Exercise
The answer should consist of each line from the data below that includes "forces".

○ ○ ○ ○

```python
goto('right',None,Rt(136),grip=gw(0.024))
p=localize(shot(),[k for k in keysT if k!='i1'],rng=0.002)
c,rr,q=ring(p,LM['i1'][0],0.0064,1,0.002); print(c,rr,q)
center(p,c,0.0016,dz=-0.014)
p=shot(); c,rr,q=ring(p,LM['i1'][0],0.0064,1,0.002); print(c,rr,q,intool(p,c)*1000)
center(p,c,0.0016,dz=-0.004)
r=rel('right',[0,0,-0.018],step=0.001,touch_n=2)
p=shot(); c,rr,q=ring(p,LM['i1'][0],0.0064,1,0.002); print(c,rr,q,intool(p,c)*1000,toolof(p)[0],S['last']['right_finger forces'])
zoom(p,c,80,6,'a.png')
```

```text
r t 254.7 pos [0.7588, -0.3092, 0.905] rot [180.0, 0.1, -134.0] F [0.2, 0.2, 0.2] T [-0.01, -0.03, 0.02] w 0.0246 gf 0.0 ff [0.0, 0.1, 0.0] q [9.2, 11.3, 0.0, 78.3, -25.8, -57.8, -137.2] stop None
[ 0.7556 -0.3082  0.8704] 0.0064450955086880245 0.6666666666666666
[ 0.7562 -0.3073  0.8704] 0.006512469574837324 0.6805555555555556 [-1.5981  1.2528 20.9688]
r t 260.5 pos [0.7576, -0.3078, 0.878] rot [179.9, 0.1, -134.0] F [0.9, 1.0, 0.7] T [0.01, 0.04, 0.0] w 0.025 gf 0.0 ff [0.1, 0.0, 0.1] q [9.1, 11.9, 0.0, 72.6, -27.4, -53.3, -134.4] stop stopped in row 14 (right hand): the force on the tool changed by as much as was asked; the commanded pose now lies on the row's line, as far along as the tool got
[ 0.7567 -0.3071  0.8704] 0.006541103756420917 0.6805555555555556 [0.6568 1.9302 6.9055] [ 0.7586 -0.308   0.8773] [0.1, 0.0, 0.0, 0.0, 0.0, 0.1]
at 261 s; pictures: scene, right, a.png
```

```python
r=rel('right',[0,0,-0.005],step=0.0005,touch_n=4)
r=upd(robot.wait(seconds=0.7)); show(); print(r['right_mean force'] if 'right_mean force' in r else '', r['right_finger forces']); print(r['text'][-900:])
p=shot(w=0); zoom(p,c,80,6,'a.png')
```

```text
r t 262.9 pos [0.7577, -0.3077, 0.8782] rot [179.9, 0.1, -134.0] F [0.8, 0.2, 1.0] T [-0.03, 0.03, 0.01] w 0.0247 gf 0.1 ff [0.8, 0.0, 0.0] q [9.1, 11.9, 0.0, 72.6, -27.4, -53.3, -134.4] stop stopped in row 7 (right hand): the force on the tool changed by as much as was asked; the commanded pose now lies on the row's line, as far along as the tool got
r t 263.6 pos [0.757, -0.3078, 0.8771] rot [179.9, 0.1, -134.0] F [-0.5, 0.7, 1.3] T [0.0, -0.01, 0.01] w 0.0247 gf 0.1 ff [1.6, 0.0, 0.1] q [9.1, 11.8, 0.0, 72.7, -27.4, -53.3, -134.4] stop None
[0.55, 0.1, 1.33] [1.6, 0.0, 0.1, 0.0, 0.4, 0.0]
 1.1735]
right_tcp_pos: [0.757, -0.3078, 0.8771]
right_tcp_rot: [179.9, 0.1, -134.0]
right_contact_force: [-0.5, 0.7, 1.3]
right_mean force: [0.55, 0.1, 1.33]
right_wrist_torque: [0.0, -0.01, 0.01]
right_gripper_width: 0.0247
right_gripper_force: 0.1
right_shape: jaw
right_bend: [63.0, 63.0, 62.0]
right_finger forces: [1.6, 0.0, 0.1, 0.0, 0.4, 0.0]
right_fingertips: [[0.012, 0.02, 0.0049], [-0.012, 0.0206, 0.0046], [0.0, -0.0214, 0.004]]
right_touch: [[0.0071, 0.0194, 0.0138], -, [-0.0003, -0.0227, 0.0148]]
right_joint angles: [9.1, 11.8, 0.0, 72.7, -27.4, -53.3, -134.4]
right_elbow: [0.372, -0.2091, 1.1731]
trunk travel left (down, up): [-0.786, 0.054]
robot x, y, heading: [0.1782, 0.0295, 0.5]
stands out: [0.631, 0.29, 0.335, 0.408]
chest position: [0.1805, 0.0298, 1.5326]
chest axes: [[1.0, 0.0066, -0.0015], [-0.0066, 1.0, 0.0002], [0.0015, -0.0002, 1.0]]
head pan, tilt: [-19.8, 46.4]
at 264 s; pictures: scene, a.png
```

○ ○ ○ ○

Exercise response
p=shot(); c,rr,q=ring(p,LM['i1'][0],0.0064,1,0.002); print(c,rr,q,intool(p,c)*1000,toolof(p)[0],S['last']['right_finger forces'])
r=upd(robot.wait(seconds=0.7)); show(); print(r['right_mean force'] if 'right_mean force' in r else '', r['right_finger forces']); print(r['text'][-900:])
right_finger forces: [1.6, 0.0, 0.1, 0.0, 0.4, 0.0]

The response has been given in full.